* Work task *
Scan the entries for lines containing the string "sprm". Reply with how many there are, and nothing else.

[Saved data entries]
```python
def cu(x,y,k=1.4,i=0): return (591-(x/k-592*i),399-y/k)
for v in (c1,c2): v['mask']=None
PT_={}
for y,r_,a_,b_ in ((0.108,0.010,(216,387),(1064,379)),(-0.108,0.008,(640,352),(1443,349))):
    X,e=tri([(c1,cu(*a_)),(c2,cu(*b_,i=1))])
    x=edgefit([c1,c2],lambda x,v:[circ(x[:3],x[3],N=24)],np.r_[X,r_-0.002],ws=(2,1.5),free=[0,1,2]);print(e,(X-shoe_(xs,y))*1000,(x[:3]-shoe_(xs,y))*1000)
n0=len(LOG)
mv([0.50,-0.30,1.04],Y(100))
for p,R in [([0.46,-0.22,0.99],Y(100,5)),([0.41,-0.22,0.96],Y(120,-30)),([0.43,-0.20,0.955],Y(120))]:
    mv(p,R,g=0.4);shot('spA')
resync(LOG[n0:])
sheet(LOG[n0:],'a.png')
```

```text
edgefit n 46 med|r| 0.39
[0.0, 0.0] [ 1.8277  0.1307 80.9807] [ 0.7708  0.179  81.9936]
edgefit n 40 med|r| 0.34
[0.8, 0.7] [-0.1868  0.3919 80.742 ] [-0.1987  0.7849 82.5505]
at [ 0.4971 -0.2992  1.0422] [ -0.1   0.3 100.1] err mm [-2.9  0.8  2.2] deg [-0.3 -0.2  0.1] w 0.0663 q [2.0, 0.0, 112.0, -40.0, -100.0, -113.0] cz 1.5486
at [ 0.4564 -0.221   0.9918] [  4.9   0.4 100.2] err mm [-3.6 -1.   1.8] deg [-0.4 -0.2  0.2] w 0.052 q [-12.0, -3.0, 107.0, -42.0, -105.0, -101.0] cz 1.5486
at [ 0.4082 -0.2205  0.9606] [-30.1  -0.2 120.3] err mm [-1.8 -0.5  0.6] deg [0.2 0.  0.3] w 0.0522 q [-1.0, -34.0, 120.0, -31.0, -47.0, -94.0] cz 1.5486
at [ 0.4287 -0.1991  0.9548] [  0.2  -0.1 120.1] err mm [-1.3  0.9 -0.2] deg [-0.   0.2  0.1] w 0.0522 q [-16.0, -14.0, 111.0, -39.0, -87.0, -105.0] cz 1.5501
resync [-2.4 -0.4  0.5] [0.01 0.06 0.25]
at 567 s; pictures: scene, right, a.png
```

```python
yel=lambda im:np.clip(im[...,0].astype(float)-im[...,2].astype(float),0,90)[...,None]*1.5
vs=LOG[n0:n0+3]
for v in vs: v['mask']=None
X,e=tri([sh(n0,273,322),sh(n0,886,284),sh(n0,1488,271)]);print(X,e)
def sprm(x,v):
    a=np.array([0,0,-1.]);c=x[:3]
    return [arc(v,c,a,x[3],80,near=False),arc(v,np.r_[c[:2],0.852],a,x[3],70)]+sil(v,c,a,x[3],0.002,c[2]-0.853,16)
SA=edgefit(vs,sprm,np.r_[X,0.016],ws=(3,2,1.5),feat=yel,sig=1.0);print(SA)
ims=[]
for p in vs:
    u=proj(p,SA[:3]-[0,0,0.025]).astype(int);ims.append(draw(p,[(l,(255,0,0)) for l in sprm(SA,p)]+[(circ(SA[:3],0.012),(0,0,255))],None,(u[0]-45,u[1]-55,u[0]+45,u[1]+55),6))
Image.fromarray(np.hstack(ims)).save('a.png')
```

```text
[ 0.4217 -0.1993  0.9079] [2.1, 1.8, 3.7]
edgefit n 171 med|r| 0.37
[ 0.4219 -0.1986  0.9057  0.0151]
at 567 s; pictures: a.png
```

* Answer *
3